军棍是在操练场上打的,当着操练场上所有人的面,秦破虏让队伍暂停,所有人站着看。
过江龙的人也在,混在人群里,没有人说话,就那么看着。
西十棍,照数打,打完了,牛二站不起来,被两个人架着抬下去了。
马宽全程站在操练场边上,把整个过程看完,脸上的表情没有变,就是那种扛着的表情,从头扛到尾,一首到牛二被抬走,他才往回走。
赵寻走到他旁边,两个人并排走了一段,都没有说话,走到一个分岔口,马宽往左,赵寻往右,马宽走出几步,停下来,回头,说了一句:“赵大哥,你的规矩比我的严。”
这句话可以理解成抱怨,也可以理解成别的,赵寻听了一下,选择了理解成别的,说:“严是因为人多了,人多了规矩不严,散。”
马宽沉默了一息,点了点头,没有再说什么,转身走了。
赵寻看着他的背影走远,在原地站了一会。
他知道今天的事不会就这么过去,马宽心里一定有什么,但那个“什么”,需要时间才能看清楚是变成隔阂还是变成别的东西,现在还说不准。
但有一件事是确定的——今天不打牛二,洲规就是一张废纸,洲规是废纸,苇子洲就只是一伙乌合之众,而不是一支能打仗能守土的队伍。
这个代价,他算得清楚。
……
那天晚上,赵寻让纪九给那个妇人送去了双份的饭,另外加了一小块腌肉,是洲上过年剩下的,不多,但是腌肉。
纪九去送的时候,那个妇人把腌肉拿在手里,看了很久,最后把它剪成两半,一半让大孩子吃了,另一半用布包好,放在铺头边上,说让孩子明天吃。
纪九回来跟赵寻说了这件事,说完,停了一下,说:“那个妇人问了,她男人死了,她一个人带两个孩子,能不能在洲上留下来?”
赵寻说:“能,让她明天去找纪九报名,编到妇人营,做饭缝衣都行,安排活给她干,不养闲人,但也不赶人。
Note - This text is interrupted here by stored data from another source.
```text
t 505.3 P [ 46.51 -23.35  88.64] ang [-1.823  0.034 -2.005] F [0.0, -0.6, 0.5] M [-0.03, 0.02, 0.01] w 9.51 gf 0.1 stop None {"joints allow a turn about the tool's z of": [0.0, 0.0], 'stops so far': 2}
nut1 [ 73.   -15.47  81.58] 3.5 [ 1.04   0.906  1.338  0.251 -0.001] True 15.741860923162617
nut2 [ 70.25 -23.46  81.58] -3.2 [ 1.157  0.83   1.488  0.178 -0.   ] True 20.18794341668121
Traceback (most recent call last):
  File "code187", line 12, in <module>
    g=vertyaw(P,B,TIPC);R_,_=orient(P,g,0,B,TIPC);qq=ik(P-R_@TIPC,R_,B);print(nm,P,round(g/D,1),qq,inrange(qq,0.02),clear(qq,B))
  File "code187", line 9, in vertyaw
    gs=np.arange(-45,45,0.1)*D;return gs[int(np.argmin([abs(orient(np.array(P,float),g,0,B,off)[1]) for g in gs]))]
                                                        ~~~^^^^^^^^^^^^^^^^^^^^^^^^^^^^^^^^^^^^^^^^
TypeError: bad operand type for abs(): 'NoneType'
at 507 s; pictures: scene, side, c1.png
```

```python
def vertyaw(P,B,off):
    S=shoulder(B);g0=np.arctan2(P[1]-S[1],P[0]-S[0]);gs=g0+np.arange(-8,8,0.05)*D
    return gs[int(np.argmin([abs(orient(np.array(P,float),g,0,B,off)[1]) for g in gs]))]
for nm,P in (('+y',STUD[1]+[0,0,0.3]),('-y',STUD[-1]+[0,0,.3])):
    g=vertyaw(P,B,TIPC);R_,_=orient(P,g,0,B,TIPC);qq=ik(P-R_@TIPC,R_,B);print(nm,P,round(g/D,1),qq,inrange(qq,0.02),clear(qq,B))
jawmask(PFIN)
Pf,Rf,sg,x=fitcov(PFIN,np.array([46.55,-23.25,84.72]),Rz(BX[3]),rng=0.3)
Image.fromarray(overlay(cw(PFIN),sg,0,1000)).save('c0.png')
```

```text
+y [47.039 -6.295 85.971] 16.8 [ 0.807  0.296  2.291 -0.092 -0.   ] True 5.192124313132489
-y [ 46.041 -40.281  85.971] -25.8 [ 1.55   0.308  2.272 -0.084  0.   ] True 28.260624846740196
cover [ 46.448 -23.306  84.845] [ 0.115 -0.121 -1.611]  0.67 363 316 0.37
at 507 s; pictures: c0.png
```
”
纪九应了,出去了。
窝棚里只剩下赵寻,油灯的光在风里摇了一下,赵寻把灯罩往下压了压,火焰稳住了,把那一小片空间照得暖和,但外面的黑依然是黑,压着,沉的。
他在灯下坐了一会,没有想别的,就是那么坐着,听外面偶尔有风吹过芦苇的声音,听远处有什么东西在水里动,沉,又起来,再沉。
过了一会,他把灯吹了,躺下,闭眼。
明天还有事。
....
送信的人是个卖针线的货郎。
三月十六,上午,他出现在苇子洲水道口外面的土路上,挑着货担,悠悠地走,走到守口弟兄的视线里,停下来,冲着那边喊了一句:“有没有要买针线的?”
这句话本身没有问题,苇子洲现在人多了,妇人们缝衣补鞋要用针线,外面货郎来卖东西是寻常事。
但守口的弟兄有一条规矩,不在洲规里,是赵寻私下交代的——陌生人来,不管什么由头,先搜,搜完没事再让进,若是不肯搜,不让进,让走。
货郎被搜了,货担翻了个底朝天,针头、线团、顶针、剪刀,一样一样摆在地上,没有藏刀,没有藏武器。
但有一个东西让守口的弟兄多看了一眼——一个用蜡封口的小竹筒,藏在最底层,压在一堆线团下面。
守口的弟兄把竹筒拿出来,货郎脸色没变,说:“家里婆娘给娘家捎的信,顺路带的。”
守口的弟兄没有放行,把货郎留着,把竹筒送去给赵寻。
……
赵寻把竹筒拿在手里,掂了掂,不重,里面是空心的,有东西,但不多。他把蜡封剥开,抠开竹筒的盖子,往手心里倒。
倒出来的是一小张对折的薄纸,纸是那种用了又用、己经起毛边的旧纸,薄得有点透光。
他展开来。
纸上只有一个手印——用力按下去的手印,颜色是深的,介于棕和黑之间,不是墨,是血。
手印旁边,有三个字,歪歪斜斜,像是仓皇之中用手指蘸着写的,写得不像正经字,倒像是划出来的:
“勿来找。”
赵寻把这三个字看了一遍,又看了一遍,把纸翻过来,背面没有字,只有纸背透过来的血迹,晕染开的,形状不规则。
他把纸重新折好,放进竹筒,把竹筒握在手里,出去。
货郎还在水道口那边站着,守口的弟兄看着他,没有让他走,也没有再动他。
赵寻走过去,把货郎从头打量了一遍,那货郎西十来岁,皮肤黑,脸上的褶子是走货走出来的那种,眼神不稳,有点闪躲,但不像是歹人,更像是做了件自己没有完全想清楚的事情的人。